総合大手各社も児童カテゴリーへの参入やシェア拡大を図っているが、今なお児童分野における同社の地位は揺るぎなく、コロコロコミックを軸にゲーム、アニメと連動しながら社会的現象を作り出す力を持っている。
漫画雑誌は、1959 年に創刊した少年向け漫画雑誌「週刊少年サンデー」以降、2018 年8月時点で19 誌のコミック誌を展開している。少年誌は「週刊少年サンデー」「月刊コロコロコミック」「別冊「コロコロコミック」Special」「「コロコロイチバン!」「ゲッサン」、青年誌は「月刊サンデーGX」「ビッグコミック」「ビッグコミックオリジナル」「ビッグコミッ
クスペリオール」「ビッグコミックスピリッツ」「月刊スピリッツ」「コロコロアニキ」、少女誌は「ちゃお」「ちゃおデラックス」「Sho-Comi」「ベツコミ」「Cheese!」、女性誌は「プチコミック」「月刊flowers」を発売している。

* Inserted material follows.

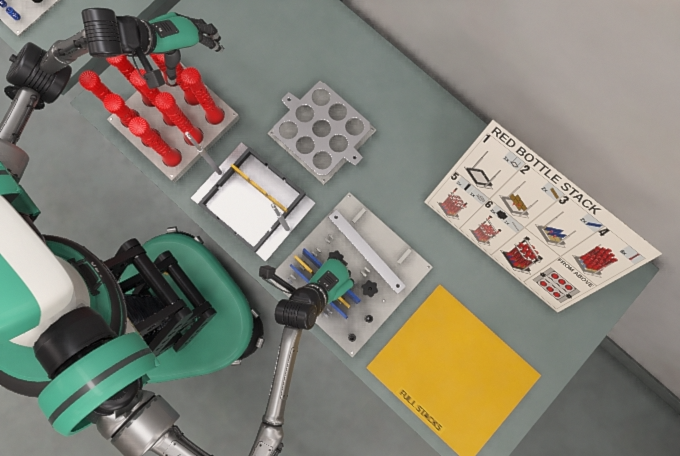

同誌とのタイアップコンテンツは、その時代の子供達のブームの仕掛け役として大きな影響力を持つ。「ミニ四駆」ブームの火付け役「ダッシュ!四駆郎」や「ポケットモンスター」はもとより、「デュエル・マスターズ」は現在のトレーディングカードゲームブームの火付け役となっている。さらに、少女漫画雑誌「ちゃお」でも「あっちこっちたまごっちタウンシリーズ」、「きらりん☆レボリューション」などキャラクターとのタイアップ作品
によるコンテンツ開発で高い実績を有している。
コミックスは、少年誌に対応した「てんとう虫コミックス」「少年サンデーコミックス」、青年誌に対応した「ヤングサンデーコミックス」「サンデーGX コミックス」「ビッグコミックス」「ゴールデンコミックス」「イッキコミックス」「レアミクスコミックス」「コロコロアニキコミックス」、少女誌に対応した「ちゃおコミックス」、女性誌に対応した「フラワーコミックス」、コミック誌に対応していない「My First BIG シリーズ」「My First WIDE」を展開している。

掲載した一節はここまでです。